Facciamo un esempio. «Il problema assolutamente straordinario che si pone in questo particolare contesto è che la recensione a seguire potrebbe rivelarsi un tantino carente di know-how in campo linguistico, prestandosi a critiche se sottoposta a una possibile presa di visione da parte dello scrittore in oggetto». Lo stesso concetto si può esprimere in modo più snello, tipo «spero non ci siano errori in questa recensione: l’autore del libro forse la leggerà e vorrei fare bella figura». L’autore in questione è Beppe Severgnini; il libro, edito da Rizzoli, s’intitola «L’italiano. Lezioni semiserie».
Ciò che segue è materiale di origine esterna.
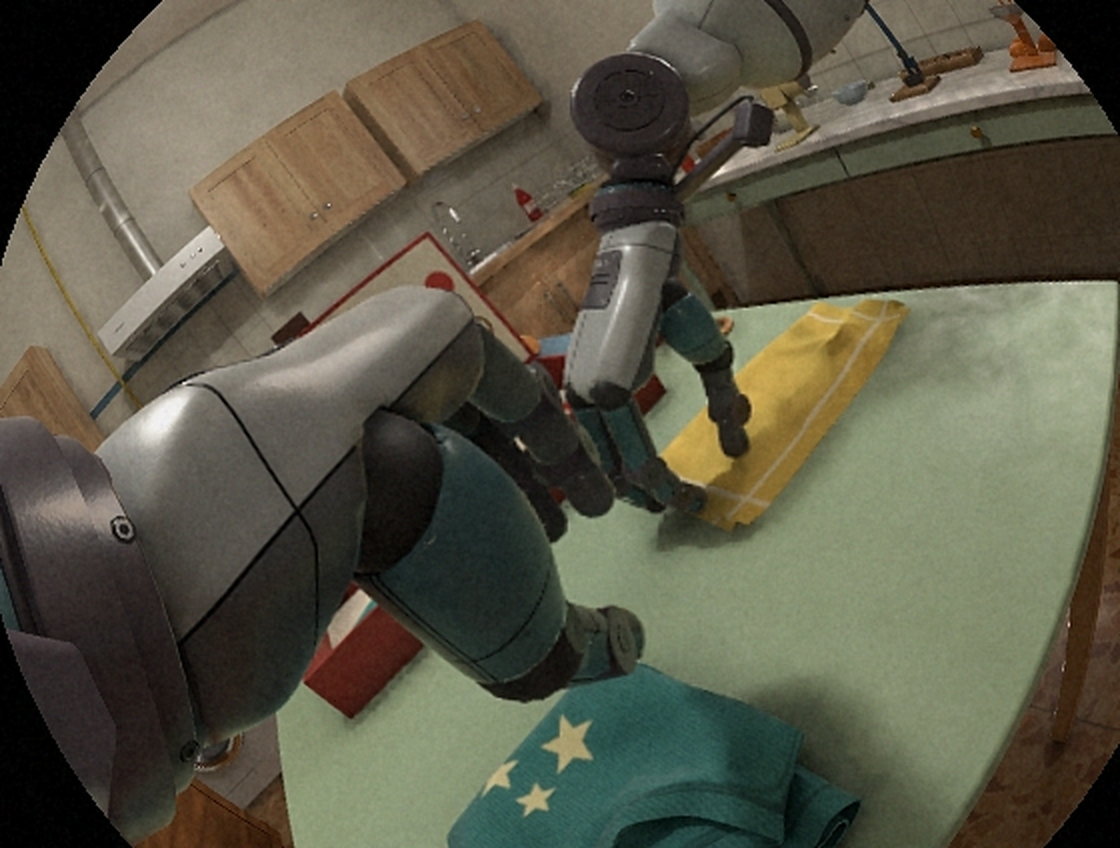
Severgnini ha un curriculum chilometrico. Tentando un riassunto: laureato in diritto internazionale, ex corrispondente a Londra per «il Giornale» di Montanelli, ex inviato in Europa Orientale, Russia e Cina, ha insegnato alla Bocconi, nelle università di Parma e Pavia, in giro per il mondo. Attualmente scrive per il «Corriere della Sera» e dal 1998 conduce «Italians», il più frequentato forum giornalistico on-line (www.corriere.it/severgnini). Appassionato di calcio, è una delle firme della «Gazzetta dello Sport». Ha condotto varie trasmissioni televisive in Italia e all’estero. I suoi libri, fra i quali «Inglesi», «L’inglese. Lezioni semiserie», e il successo USA «La testa degli italiani» sono best seller.

Le referenze, insomma, ci sono. «L’italiano. Lezioni semiserie» denuncia «le violenze commesse contro l’italiano». Nessuna condanna, punizione o costrizioni sono invocate per i «malavitosi della sintassi», lo scopo è riabilitativo e la redenzione paga: comunicare in modo semplice e corretto fa diventare più efficaci, convincenti, apprezzati. Severgnini svolge il suo compito – non la sua mission – con chiarezza e ironia, offre indicazioni, elenca errori evitabili e accorgimenti pratici. Sotto la voce «Fattispecie di reato» troviamo i misfatti di moda, contesto che contiene di tutto e di più, le provocazioni con relativa legittima difesa (qualche problema? assolutamente sì), la microcriminalità – bande di pericolosi diminutivi e subdoli accrescitivi sempre in agguato. «Psicopatologia della lingua quotidiana» segnala l’inquinamento da politichese e l’esistenza dell’Italiano Parallelo, dimensione in cui si entra al momento di scrivere lettere formali o di lavoro.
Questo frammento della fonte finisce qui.